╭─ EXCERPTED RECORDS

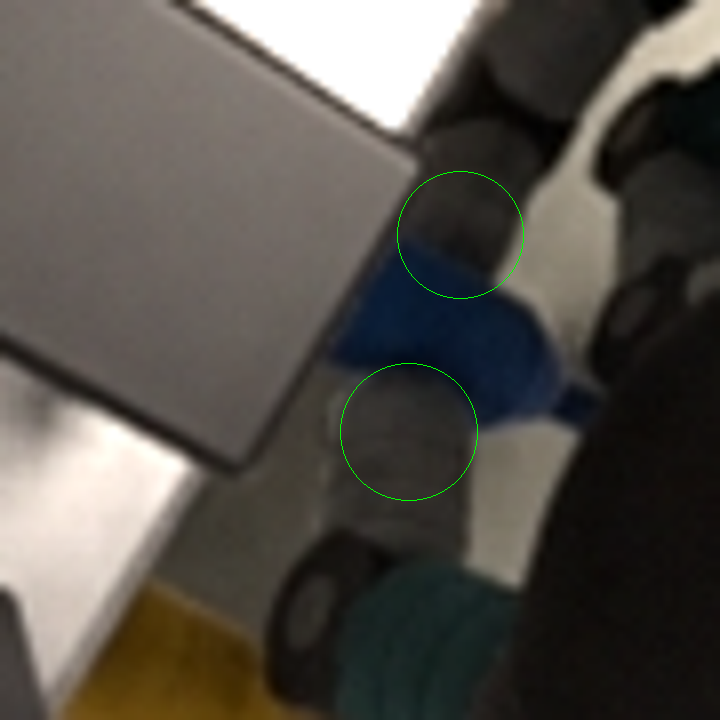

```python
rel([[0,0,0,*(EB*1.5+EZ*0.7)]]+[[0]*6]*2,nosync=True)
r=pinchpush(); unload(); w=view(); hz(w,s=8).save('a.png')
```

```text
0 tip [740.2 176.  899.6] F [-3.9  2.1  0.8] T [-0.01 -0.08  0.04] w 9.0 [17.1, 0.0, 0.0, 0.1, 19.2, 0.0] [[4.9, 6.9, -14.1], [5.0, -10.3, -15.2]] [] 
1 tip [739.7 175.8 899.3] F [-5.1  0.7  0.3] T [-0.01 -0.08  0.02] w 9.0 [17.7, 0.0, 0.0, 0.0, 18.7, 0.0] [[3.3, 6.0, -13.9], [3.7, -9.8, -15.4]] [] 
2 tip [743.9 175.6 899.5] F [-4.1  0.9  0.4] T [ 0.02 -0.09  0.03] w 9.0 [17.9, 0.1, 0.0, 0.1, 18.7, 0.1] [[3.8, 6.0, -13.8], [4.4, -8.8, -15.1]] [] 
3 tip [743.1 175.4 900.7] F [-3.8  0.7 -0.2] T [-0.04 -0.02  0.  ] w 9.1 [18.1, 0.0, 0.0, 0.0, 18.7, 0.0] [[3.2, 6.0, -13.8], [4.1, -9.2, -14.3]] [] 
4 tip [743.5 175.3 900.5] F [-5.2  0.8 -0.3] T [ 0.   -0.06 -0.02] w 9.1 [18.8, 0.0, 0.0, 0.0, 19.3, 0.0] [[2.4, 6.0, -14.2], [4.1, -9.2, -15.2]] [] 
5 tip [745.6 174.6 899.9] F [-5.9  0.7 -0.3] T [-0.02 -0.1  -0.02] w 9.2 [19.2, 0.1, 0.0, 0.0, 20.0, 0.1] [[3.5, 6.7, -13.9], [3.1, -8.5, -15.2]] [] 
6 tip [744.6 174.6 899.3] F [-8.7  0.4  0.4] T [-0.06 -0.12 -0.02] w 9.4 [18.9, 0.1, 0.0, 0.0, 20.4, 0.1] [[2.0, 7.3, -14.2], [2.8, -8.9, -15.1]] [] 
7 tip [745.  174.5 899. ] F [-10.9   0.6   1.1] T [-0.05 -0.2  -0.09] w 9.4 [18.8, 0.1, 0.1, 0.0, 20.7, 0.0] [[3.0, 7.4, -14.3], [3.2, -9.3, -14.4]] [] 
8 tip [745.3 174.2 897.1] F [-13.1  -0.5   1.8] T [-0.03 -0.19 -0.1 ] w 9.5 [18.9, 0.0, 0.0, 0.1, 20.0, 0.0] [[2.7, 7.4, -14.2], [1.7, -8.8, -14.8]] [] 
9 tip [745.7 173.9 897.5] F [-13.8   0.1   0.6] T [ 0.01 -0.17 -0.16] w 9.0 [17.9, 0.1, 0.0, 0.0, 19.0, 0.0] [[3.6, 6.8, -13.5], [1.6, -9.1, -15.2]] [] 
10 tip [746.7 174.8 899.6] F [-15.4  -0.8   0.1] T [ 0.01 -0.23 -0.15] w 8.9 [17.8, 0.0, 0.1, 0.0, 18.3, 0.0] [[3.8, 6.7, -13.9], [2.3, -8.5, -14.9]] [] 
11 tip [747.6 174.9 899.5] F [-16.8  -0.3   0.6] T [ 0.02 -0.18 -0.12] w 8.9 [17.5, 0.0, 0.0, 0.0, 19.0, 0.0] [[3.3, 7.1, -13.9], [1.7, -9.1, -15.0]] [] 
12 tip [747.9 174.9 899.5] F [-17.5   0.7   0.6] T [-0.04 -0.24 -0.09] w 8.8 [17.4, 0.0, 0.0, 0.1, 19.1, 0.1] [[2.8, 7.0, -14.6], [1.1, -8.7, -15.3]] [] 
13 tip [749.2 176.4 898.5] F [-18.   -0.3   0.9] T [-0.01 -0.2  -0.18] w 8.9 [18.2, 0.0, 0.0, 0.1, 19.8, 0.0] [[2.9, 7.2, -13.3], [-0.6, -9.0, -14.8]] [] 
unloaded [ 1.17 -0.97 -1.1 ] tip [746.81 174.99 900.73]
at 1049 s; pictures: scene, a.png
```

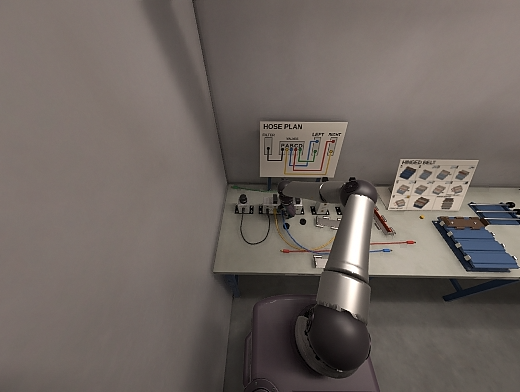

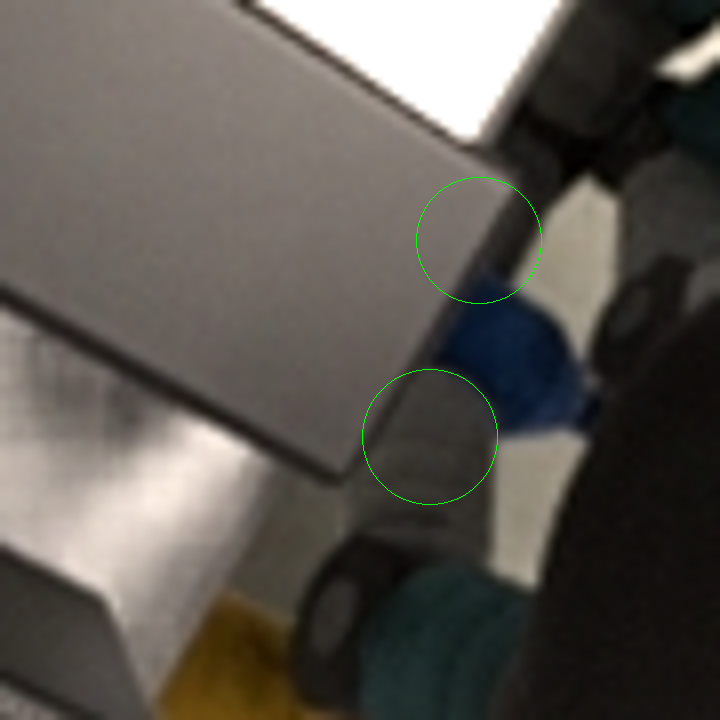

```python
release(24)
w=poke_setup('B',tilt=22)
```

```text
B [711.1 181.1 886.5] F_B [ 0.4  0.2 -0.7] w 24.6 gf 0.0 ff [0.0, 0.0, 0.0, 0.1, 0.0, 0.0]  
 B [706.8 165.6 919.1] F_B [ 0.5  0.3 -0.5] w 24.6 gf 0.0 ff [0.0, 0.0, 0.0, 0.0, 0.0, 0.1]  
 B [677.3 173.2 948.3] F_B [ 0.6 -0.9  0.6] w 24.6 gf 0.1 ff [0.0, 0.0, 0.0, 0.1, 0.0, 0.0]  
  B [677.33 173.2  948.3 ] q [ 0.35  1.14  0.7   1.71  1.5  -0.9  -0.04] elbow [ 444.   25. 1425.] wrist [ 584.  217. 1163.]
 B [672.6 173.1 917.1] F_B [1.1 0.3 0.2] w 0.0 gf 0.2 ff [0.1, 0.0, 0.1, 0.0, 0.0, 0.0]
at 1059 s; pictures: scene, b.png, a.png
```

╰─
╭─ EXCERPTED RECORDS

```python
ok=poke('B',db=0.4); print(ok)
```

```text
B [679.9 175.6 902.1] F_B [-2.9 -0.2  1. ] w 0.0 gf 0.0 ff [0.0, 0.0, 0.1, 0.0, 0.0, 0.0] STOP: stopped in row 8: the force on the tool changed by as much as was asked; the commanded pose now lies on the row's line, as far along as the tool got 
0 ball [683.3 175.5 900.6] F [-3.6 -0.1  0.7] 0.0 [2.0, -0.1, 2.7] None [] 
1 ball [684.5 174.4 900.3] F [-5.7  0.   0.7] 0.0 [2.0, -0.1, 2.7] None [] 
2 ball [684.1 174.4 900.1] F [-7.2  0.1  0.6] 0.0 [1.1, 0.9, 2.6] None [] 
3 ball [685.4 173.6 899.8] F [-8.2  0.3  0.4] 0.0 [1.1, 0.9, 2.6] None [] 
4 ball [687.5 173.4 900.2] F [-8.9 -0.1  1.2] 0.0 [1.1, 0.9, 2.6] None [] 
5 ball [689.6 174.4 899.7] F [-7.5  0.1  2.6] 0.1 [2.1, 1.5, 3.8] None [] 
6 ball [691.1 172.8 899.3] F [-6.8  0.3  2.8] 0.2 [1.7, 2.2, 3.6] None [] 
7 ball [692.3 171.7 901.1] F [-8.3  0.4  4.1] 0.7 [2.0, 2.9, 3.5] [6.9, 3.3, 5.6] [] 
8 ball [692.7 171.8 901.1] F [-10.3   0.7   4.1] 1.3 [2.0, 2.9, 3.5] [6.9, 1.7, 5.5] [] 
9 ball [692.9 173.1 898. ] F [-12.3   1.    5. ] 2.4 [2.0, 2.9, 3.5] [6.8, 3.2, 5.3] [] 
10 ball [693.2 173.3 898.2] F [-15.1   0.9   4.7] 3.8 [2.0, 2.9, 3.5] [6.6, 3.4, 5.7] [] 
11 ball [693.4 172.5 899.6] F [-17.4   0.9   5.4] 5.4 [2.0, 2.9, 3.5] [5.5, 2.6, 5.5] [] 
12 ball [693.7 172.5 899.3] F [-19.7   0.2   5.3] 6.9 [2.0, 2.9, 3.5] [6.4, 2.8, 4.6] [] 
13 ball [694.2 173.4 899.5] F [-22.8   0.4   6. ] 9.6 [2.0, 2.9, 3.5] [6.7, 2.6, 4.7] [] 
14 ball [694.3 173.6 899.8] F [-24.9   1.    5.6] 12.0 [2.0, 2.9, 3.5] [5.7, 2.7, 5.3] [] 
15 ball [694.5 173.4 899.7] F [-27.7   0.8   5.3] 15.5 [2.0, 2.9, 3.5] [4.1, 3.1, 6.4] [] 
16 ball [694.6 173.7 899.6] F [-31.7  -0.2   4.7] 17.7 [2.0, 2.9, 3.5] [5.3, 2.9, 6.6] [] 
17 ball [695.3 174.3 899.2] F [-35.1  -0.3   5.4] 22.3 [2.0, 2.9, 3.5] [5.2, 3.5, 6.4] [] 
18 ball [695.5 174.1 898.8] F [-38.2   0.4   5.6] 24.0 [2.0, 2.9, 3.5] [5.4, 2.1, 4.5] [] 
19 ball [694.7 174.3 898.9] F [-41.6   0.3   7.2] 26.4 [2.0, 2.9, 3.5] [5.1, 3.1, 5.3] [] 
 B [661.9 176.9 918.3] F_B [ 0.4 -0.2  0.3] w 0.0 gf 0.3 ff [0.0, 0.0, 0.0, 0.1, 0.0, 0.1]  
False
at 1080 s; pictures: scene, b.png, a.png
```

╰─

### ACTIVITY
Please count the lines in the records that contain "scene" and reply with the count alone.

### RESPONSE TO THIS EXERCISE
3